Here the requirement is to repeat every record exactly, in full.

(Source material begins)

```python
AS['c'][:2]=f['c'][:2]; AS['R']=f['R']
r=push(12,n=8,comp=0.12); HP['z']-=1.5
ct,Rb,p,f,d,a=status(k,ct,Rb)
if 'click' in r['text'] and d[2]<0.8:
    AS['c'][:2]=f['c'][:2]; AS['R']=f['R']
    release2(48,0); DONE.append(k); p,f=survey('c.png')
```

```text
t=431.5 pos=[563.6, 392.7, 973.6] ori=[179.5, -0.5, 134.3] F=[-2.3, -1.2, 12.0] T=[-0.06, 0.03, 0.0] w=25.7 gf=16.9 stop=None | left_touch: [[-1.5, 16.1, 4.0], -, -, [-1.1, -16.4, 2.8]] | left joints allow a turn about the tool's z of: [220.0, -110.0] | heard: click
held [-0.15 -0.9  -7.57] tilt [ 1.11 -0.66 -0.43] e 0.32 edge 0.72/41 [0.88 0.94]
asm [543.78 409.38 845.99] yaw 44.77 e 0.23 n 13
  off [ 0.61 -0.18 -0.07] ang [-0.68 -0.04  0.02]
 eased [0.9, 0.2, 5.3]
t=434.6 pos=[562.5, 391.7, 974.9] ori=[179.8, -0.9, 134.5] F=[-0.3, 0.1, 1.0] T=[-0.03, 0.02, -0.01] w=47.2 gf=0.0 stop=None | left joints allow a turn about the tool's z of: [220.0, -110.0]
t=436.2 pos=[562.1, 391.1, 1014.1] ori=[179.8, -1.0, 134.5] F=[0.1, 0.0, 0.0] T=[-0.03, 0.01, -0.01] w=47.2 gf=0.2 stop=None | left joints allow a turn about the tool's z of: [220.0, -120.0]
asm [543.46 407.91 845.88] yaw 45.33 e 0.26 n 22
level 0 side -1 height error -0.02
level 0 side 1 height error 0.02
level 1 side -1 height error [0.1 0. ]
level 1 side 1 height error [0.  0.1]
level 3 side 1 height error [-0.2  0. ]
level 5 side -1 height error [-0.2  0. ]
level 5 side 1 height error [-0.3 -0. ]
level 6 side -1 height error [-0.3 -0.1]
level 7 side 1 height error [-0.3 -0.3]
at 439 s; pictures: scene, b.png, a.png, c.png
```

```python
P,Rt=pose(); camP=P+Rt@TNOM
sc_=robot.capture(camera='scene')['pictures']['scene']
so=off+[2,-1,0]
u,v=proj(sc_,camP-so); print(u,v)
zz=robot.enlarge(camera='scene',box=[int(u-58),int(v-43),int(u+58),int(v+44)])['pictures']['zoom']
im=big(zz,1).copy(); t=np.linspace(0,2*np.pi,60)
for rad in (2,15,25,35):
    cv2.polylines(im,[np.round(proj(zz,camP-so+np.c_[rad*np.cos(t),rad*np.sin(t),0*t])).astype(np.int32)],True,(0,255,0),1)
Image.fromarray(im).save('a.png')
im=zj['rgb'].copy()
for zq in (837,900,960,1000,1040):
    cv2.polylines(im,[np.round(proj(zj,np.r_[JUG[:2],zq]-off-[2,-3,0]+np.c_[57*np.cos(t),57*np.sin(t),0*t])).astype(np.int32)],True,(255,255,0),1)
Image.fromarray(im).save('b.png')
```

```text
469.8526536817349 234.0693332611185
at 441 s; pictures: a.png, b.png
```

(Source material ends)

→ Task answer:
```python
AS['c'][:2]=f['c'][:2]; AS['R']=f['R']
r=push(12,n=8,comp=0.12); HP['z']-=1.5
ct,Rb,p,f,d,a=status(k,ct,Rb)
if 'click' in r['text'] and d[2]<0.8:
    AS['c'][:2]=f['c'][:2]; AS['R']=f['R']
    release2(48,0); DONE.append(k); p,f=survey('c.png')
```

```text
t=431.5 pos=[563.6, 392.7, 973.6] ori=[179.5, -0.5, 134.3] F=[-2.3, -1.2, 12.0] T=[-0.06, 0.03, 0.0] w=25.7 gf=16.9 stop=None | left_touch: [[-1.5, 16.1, 4.0], -, -, [-1.1, -16.4, 2.8]] | left joints allow a turn about the tool's z of: [220.0, -110.0] | heard: click
held [-0.15 -0.9  -7.57] tilt [ 1.11 -0.66 -0.43] e 0.32 edge 0.72/41 [0.88 0.94]
asm [543.78 409.38 845.99] yaw 44.77 e 0.23 n 13
  off [ 0.61 -0.18 -0.07] ang [-0.68 -0.04  0.02]
 eased [0.9, 0.2, 5.3]
t=434.6 pos=[562.5, 391.7, 974.9] ori=[179.8, -0.9, 134.5] F=[-0.3, 0.1, 1.0] T=[-0.03, 0.02, -0.01] w=47.2 gf=0.0 stop=None | left joints allow a turn about the tool's z of: [220.0, -110.0]
t=436.2 pos=[562.1, 391.1, 1014.1] ori=[179.8, -1.0, 134.5] F=[0.1, 0.0, 0.0] T=[-0.03, 0.01, -0.01] w=47.2 gf=0.2 stop=None | left joints allow a turn about the tool's z of: [220.0, -120.0]
asm [543.46 407.91 845.88] yaw 45.33 e 0.26 n 22
level 0 side -1 height error -0.02
level 0 side 1 height error 0.02
level 1 side -1 height error [0.1 0. ]
level 1 side 1 height error [0.  0.1]
level 3 side 1 height error [-0.2  0. ]
level 5 side -1 height error [-0.2  0. ]
level 5 side 1 height error [-0.3 -0. ]
level 6 side -1 height error [-0.3 -0.1]
level 7 side 1 height error [-0.3 -0.3]
at 439 s; pictures: scene, b.png, a.png, c.png
```

```python
P,Rt=pose(); camP=P+Rt@TNOM
sc_=robot.capture(camera='scene')['pictures']['scene']
so=off+[2,-1,0]
u,v=proj(sc_,camP-so); print(u,v)
zz=robot.enlarge(camera='scene',box=[int(u-58),int(v-43),int(u+58),int(v+44)])['pictures']['zoom']
im=big(zz,1).copy(); t=np.linspace(0,2*np.pi,60)
for rad in (2,15,25,35):
    cv2.polylines(im,[np.round(proj(zz,camP-so+np.c_[rad*np.cos(t),rad*np.sin(t),0*t])).astype(np.int32)],True,(0,255,0),1)
Image.fromarray(im).save('a.png')
im=zj['rgb'].copy()
for zq in (837,900,960,1000,1040):
    cv2.polylines(im,[np.round(proj(zj,np.r_[JUG[:2],zq]-off-[2,-3,0]+np.c_[57*np.cos(t),57*np.sin(t),0*t])).astype(np.int32)],True,(255,255,0),1)
Image.fromarray(im).save('b.png')
```

```text
469.8526536817349 234.0693332611185
at 441 s; pictures: a.png, b.png
```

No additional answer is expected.